Very raw both ways. Sounds like he's more of a hitter though. I like him as a talent, but I think there are much better players in that list. He's a skills guy. Schwindenhammer is a much better hitter IMO and Younginer has the better arm. Renfroe reminds me a lot of Carmen Angelini from NY's perspective. And I am not saying they will be the same since Angelini fell off a cliff. But Angelini had all the tools with the potential of a plus offensive approach. And he didnt make it because there was a pretty big gap between potential and current.

Posted

At what point do we set aside the question of age, and admit that Daniel Nava is starting to show some exciting potential?

 

He's now torn through AA for half a season to the tune of a 1.047 OPS. Once you get to AA or so, the "age appropriate" question starts to become less important, especially when you put up an OBP there of pretty danged near .500 in a decent sample size.

 

He's got more work to do to prove he isn't a fluke, but frankly, even given his irregular path to the majors Nava's development IMHO has reached the point that prospect watchers should be taking him seriously.

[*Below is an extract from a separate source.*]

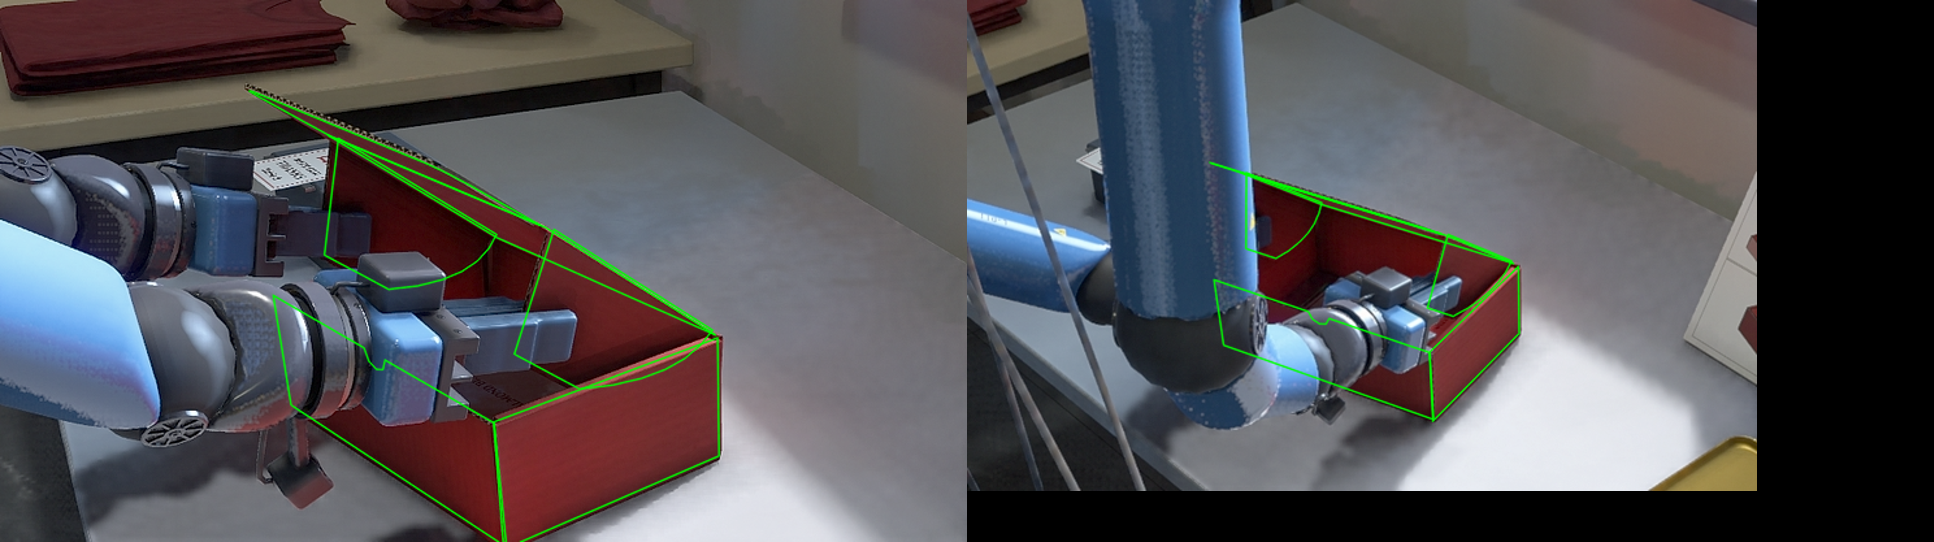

And while his BABIP is high, it's been consistently high over the last two years -- and a regression to the mean wouldn't really put his offensive #'s out that much anyway (IIRC it'd cut his OPS down to ~.825 or so -- still quite respectable).

 

Fangraphs has a projection out that shows Nava at .260/.330/.365. That's within spitting distance of replacement level at least and it compares to Josh Reddick's .227/.285/.379 and Ryan Kalish's .241/.302/.363. So the statheads are starting to "like" Nava, which with his high IsoD is not that surprising.

 

I like his chances to become at least a switch-hitting cross between David Murpgy and Gabe Kapler -- a first rate "tweener" in other words -- and those are quite valuable on a championship team.

Posted
At what point do we set aside the question of age, and admit that Daniel Nava is starting to show some exciting potential?

 

He's now torn through AA for half a season to the tune of a 1.047 OPS. Once you get to AA or so, the "age appropriate" question starts to become less important, especially when you put up an OBP there of pretty danged near .500 in a decent sample size.

 

He's got more work to do to prove he isn't a fluke, but frankly, even given his irregular path to the majors Nava's development IMHO has reached the point that prospect watchers should be taking him seriously. And while his BABIP is high, it's been consistently high over the last two years -- and a regression to the mean wouldn't really put his offensive #'s out that much anyway (IIRC it'd cut his OPS down to ~.825 or so -- still quite respectable).

 

Fangraphs has a projection out that shows Nava at .260/.330/.365. That's within spitting distance of replacement level at least and it compares to Josh Reddick's .227/.285/.379 and Ryan Kalish's .241/.302/.363. So the statheads are starting to "like" Nava, which with his high IsoD is not that surprising.

 

I like his chances to become at least a switch-hitting cross between David Murpgy and Gabe Kapler -- a first rate "tweener" in other words -- and those are quite valuable on a championship team.

 

Because not only is he 26 years old, but his "decent" sample size consists of 61 games.